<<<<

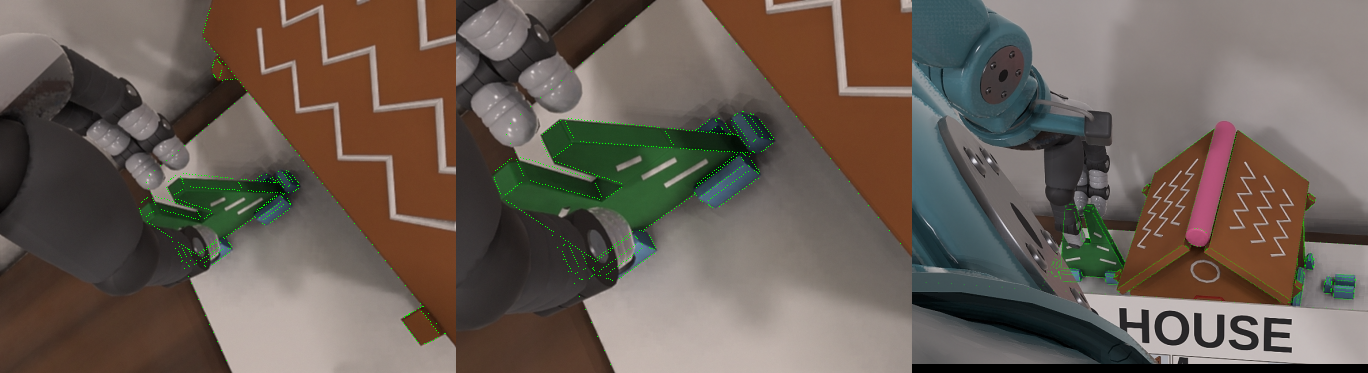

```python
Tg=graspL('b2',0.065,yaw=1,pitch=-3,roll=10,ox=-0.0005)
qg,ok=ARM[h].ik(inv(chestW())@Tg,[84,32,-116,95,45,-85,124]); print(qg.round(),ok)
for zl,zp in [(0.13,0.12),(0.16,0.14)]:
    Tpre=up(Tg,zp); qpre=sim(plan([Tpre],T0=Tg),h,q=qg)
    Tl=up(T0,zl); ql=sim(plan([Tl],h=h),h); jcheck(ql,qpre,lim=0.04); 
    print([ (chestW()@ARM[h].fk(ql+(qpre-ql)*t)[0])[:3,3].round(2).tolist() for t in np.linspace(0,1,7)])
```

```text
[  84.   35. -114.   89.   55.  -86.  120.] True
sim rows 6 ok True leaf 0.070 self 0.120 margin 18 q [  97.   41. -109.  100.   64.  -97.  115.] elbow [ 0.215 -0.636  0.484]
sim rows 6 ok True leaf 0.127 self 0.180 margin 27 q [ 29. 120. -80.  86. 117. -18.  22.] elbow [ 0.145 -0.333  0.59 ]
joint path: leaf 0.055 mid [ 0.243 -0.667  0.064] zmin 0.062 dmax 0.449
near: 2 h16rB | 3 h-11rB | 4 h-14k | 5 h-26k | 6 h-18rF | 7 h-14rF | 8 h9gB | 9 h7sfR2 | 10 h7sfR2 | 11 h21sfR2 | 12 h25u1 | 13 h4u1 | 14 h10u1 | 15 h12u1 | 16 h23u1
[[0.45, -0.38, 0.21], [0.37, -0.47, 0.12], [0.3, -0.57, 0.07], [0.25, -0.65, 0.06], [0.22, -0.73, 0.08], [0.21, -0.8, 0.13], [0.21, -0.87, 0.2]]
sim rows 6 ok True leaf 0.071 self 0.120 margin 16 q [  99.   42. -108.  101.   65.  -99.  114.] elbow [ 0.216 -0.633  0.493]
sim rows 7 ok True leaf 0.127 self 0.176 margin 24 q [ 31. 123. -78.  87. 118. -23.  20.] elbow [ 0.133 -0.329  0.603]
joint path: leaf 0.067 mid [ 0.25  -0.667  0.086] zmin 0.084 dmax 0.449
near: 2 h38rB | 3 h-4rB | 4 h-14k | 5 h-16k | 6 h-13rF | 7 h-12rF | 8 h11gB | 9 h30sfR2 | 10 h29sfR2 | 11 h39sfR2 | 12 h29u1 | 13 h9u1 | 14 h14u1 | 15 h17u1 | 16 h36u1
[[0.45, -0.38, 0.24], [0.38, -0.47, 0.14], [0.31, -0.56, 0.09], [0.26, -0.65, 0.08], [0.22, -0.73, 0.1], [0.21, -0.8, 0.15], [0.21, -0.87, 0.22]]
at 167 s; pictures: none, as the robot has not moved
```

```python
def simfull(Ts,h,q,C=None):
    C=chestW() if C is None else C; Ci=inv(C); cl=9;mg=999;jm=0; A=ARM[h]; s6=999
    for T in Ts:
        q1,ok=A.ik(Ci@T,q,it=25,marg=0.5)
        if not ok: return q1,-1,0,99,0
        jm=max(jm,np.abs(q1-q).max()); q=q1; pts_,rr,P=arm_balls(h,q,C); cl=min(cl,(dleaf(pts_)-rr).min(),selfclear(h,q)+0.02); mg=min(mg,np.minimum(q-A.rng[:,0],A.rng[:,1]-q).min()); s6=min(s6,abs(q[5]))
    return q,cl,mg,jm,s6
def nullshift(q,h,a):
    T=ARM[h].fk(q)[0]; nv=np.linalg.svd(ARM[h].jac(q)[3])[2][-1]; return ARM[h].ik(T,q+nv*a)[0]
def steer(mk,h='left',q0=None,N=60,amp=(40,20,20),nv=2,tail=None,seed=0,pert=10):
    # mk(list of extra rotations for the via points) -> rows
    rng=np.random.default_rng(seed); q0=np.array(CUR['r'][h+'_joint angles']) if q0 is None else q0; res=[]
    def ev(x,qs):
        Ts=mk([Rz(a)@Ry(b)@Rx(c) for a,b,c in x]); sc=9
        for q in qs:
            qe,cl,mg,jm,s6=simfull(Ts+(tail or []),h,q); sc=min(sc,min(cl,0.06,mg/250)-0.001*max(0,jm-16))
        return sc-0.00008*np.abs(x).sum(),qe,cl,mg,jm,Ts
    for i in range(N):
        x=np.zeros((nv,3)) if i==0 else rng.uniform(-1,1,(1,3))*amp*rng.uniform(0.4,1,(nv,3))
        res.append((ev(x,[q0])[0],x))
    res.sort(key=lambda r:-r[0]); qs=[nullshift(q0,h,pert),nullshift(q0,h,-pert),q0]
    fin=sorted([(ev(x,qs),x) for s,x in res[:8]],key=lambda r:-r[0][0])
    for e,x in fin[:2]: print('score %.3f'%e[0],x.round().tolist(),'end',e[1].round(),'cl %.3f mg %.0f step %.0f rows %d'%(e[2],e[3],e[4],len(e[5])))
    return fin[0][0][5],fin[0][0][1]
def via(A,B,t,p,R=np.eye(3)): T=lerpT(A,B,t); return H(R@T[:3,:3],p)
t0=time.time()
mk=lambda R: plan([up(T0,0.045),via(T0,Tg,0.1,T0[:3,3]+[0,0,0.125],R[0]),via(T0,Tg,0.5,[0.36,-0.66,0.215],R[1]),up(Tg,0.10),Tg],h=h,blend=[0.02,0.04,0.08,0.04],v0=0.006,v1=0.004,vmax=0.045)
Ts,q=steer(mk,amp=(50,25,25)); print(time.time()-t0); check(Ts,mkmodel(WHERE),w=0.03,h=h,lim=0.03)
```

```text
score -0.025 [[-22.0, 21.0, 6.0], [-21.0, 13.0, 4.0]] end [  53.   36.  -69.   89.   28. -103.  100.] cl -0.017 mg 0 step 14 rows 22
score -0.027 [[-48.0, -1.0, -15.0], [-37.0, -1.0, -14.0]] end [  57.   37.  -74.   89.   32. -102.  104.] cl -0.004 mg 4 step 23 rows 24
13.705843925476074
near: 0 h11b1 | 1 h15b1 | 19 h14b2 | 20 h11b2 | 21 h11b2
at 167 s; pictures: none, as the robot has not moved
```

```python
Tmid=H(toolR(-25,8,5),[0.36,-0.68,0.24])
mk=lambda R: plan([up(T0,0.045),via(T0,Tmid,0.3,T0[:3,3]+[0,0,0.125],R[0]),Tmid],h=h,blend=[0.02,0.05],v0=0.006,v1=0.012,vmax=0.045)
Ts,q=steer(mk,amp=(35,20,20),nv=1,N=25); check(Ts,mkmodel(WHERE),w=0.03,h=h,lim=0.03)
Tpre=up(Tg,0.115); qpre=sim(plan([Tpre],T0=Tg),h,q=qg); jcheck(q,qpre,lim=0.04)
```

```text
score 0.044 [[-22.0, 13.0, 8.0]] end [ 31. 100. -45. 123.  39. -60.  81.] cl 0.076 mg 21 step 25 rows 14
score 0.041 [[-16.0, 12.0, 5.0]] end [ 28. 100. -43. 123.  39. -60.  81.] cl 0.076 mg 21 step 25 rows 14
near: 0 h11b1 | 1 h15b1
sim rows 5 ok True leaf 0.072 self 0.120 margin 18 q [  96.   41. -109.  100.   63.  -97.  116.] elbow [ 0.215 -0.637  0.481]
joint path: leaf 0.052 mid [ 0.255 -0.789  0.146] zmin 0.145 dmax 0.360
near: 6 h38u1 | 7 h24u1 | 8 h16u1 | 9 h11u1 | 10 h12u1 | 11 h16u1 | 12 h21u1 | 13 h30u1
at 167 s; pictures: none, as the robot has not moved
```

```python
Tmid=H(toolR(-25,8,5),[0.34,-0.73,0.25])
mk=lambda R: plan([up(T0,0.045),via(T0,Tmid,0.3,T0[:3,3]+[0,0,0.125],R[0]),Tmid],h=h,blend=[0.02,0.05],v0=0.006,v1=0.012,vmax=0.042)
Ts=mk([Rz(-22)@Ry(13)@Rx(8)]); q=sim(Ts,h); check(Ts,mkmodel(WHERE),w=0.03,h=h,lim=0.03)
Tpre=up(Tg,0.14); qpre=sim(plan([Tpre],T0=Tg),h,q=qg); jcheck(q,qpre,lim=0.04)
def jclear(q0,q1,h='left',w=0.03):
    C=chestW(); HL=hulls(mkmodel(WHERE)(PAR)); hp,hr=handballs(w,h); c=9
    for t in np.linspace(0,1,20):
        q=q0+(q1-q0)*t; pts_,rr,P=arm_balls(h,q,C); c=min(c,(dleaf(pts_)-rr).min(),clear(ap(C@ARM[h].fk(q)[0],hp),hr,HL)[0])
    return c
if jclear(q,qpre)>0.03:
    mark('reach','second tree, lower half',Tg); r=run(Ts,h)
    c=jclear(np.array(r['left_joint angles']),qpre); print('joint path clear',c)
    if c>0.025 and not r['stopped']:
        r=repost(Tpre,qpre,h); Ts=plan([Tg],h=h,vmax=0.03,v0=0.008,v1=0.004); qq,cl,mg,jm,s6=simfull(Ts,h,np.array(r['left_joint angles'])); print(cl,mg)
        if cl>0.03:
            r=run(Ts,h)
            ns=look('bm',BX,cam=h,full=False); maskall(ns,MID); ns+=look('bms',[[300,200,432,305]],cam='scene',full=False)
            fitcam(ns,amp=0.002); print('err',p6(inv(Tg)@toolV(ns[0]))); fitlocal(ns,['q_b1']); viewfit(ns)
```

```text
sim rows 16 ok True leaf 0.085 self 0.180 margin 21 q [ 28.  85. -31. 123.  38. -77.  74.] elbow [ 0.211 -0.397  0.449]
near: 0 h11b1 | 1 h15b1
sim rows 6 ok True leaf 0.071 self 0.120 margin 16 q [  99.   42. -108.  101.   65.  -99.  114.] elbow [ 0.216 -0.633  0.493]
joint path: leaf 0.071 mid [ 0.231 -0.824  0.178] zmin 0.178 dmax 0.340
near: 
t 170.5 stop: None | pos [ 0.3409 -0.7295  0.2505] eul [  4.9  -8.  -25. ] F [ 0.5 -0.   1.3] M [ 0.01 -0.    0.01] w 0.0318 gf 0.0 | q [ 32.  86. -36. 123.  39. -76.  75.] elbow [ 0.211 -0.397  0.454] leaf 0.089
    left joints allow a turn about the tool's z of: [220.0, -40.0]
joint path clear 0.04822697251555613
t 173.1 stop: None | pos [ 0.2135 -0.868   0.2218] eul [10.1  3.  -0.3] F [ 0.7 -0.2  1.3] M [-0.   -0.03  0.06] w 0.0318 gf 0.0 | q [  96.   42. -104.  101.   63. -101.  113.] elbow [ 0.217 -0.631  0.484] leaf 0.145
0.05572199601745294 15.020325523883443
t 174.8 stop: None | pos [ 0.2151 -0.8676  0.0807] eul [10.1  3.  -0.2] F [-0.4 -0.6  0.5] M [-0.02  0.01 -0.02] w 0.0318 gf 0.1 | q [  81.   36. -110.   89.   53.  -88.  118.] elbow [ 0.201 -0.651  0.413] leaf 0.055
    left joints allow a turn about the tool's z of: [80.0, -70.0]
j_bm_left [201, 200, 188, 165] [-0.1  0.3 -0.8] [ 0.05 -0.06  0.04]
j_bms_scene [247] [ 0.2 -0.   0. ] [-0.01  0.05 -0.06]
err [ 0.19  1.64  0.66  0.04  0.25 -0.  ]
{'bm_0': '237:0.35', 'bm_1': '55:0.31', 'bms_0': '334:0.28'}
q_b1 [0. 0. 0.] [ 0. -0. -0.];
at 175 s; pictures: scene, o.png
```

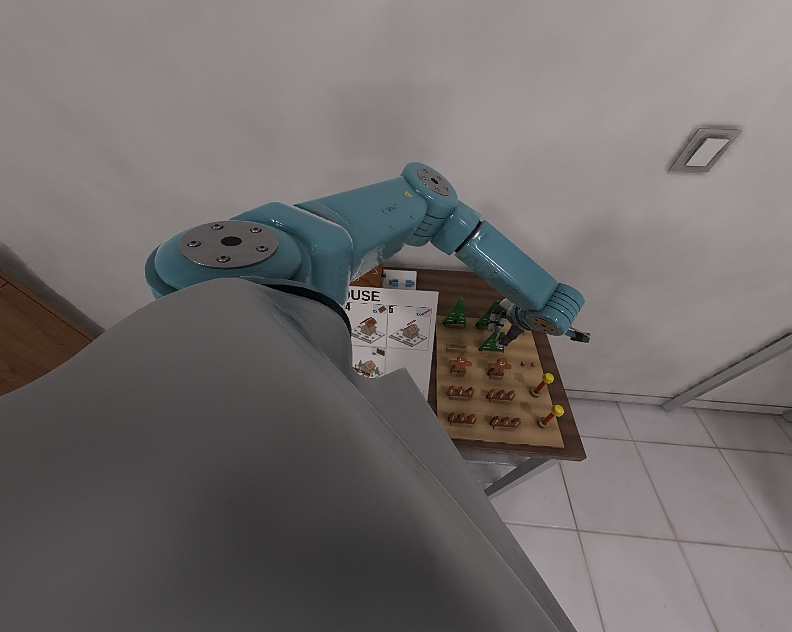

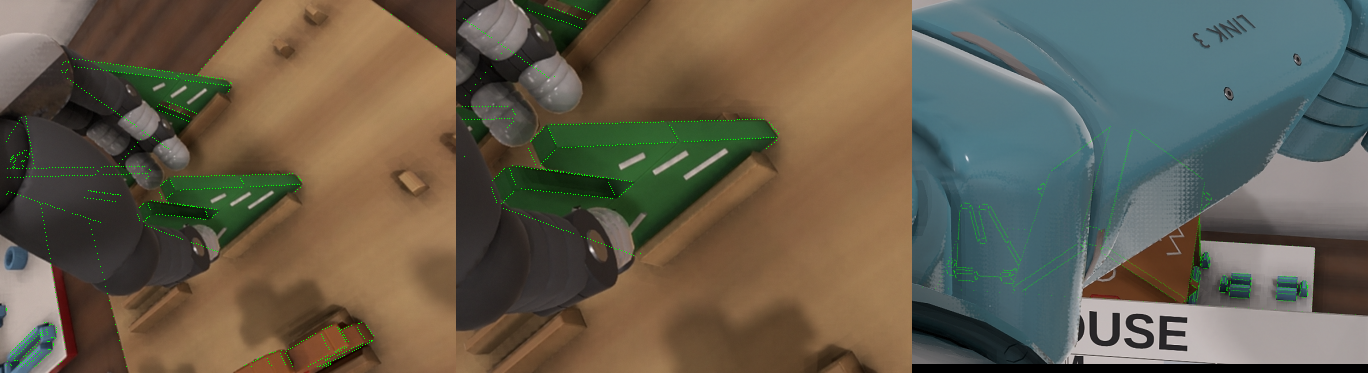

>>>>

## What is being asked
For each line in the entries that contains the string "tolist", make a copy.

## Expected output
    print([ (chestW()@ARM[h].fk(ql+(qpre-ql)*t)[0])[:3,3].round(2).tolist() for t in np.linspace(0,1,7)])
    for e,x in fin[:2]: print('score %.3f'%e[0],x.round().tolist(),'end',e[1].round(),'cl %.3f mg %.0f step %.0f rows %d'%(e[2],e[3],e[4],len(e[5])))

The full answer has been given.